There are two more parts in this series, but so far, anyone who has a contract to write the tale of Bears’ failure need not feel threatened.
“At most firms, the head of proprietary trading is the best trader in the house”
Really?
Yes, These firms are out to maximize their bottom line. The prop traders play with the house’s money and have the latitude to take bets over a wide range of markets and instruments. Sometimes they’ll get moved from prop trading to an in-house hedge fund to keep them from leaving to form their own hedge fund.
Put if this way, if the best trader isn’t running prop trading (or at least pretty senior on that desk), it’s a management failing, or perhaps that best trader is too young to have convincingly proven himself.
This article raises a thought in my mind: Are some firms doing worse in the subprime crisis due to a failure of underlings to respect the authority of women? You mention Wendy de Monchaux as a manager whose instructions were circumvented. A recent article on Zoe Cruz of Morgan Stanley more or less said the same thing. The was even a quote from someone who had just moved over from Goldman remarking that such insurrection by underlings just doesn’t happen there.
anon 2:12,
Don’t read too much into the particular winners and losers from a crunch. There’s a lot of luck involved. In the 1998 bond market crunch, Morgan and Lehman did better than Goldman. Goldman’s losses were probably the main reason that Corzine lost the top job, and the firm deferred its IPO. And on Black Monday in 1987, Morgan made tons of money from puts on the S&P index that it bought beforehand (but after the banks had made a crash likely by selling tons of portfolio insurance to investors).

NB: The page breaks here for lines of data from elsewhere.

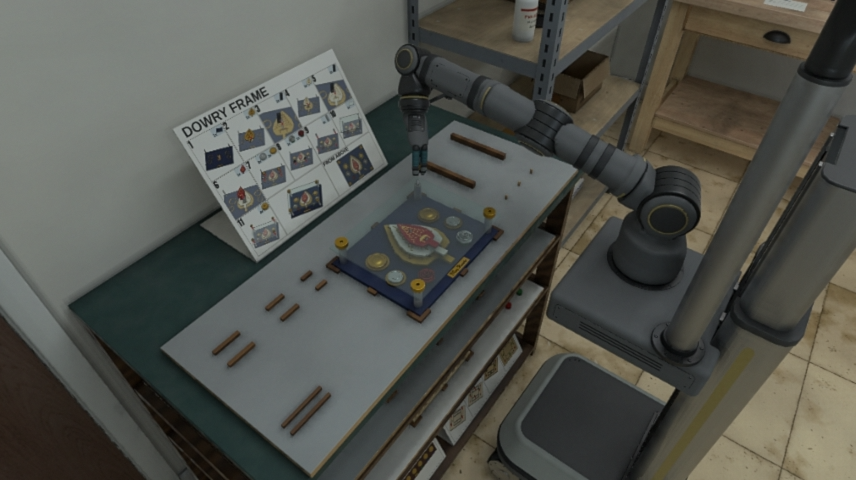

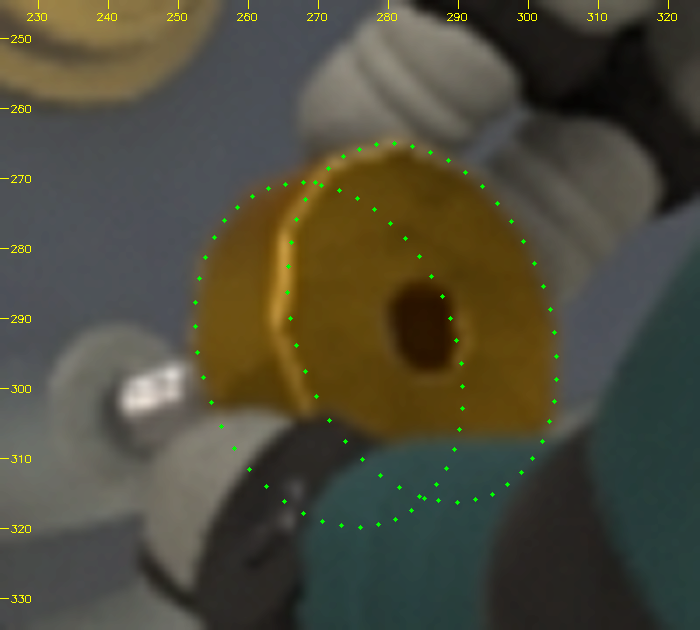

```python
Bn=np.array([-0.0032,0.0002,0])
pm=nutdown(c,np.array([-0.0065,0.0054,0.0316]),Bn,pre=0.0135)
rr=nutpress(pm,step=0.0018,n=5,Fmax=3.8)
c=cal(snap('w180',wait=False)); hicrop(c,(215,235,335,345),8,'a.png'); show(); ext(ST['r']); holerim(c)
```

The Head of Prop Trading is not necessarily the best trader as his/her job is mainly to manage the prop traders and make sure they don’t blow up the bank.
I certainly agree with raf. At big houses the Head of Prop Trading is foremost a manager, secondly a trader.

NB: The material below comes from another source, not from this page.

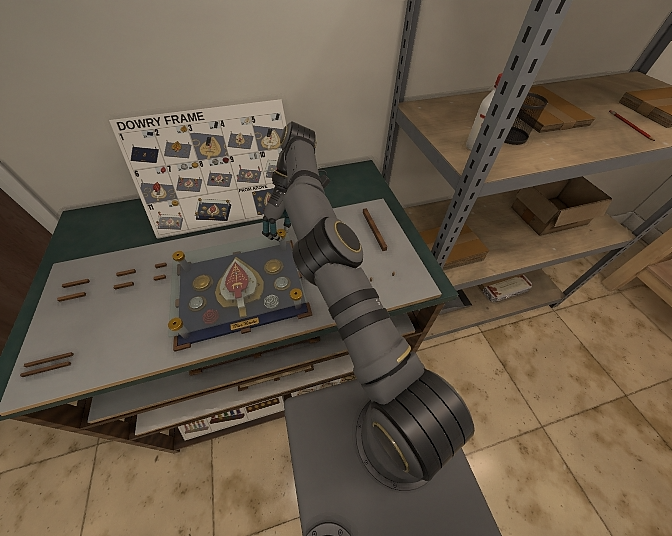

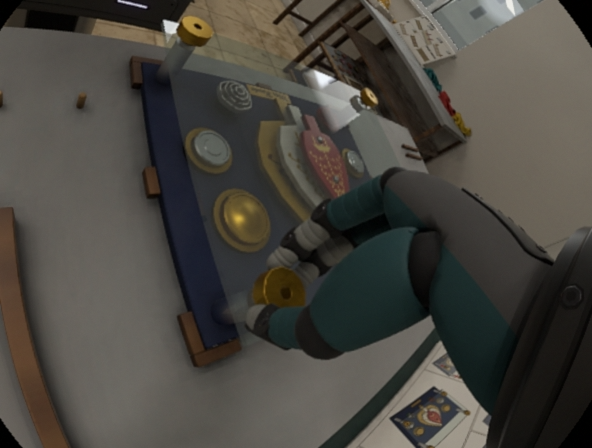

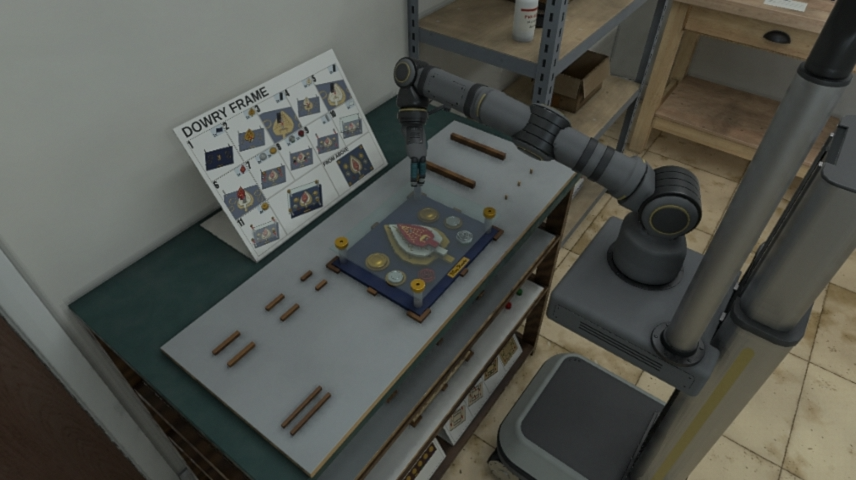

No wonder the Street is in the mess it’s in. I was only in trading environments early in my career, through the mid 1990s, but I worked with really good people who knew how to manage an operation doing pretty complex strategies (and they were pretty well connected, indeed, were looked to by other shops as a model).

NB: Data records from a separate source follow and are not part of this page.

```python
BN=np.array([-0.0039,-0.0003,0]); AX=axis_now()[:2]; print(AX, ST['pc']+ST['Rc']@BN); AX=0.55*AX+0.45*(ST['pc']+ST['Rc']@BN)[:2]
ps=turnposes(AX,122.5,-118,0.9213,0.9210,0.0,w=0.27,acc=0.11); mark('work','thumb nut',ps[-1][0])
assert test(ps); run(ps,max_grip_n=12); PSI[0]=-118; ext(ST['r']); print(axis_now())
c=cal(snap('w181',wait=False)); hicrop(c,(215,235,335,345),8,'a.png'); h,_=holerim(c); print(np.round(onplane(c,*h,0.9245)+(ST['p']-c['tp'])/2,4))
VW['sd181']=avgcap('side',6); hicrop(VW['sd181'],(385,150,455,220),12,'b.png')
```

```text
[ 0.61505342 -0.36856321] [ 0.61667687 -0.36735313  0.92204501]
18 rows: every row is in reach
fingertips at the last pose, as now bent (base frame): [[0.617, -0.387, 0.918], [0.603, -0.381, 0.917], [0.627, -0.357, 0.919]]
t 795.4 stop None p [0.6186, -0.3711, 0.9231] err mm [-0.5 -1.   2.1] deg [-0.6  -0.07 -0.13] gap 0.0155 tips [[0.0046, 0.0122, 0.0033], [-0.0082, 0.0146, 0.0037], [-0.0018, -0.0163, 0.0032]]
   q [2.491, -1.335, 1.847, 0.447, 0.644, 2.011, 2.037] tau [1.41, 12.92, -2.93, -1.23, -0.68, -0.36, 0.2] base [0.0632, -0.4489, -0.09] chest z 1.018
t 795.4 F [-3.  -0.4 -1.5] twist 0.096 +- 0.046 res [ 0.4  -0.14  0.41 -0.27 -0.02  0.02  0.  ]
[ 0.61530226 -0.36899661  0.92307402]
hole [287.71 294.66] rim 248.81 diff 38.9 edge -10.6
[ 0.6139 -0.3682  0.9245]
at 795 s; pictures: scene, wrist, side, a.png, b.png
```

The top trader was in charge of the risk position for his desk and had oversight for the entire firm’s position. (750 people, regularly traded 5% of the NYSE hedging its book). The idea that you’d have a manager overseeing traders would have been considered absurd. They wouldn’t have known enough and would have lacked authority.
One guy I knew would simply do overlays if he didn’t like what the traders on the desk were doing or if he thought their positions were good but in total it made for too big a bet in one direction. The managerial types were number two on the desk, the uber trader was number one.
Jeez, the Street is being run like commercial banking but paying itself like investment bankers. No wonder it’s blown itself up.
The quality of the WSJ has crashed since Murdoch took over. By 2010, USA Today will have better business coverage.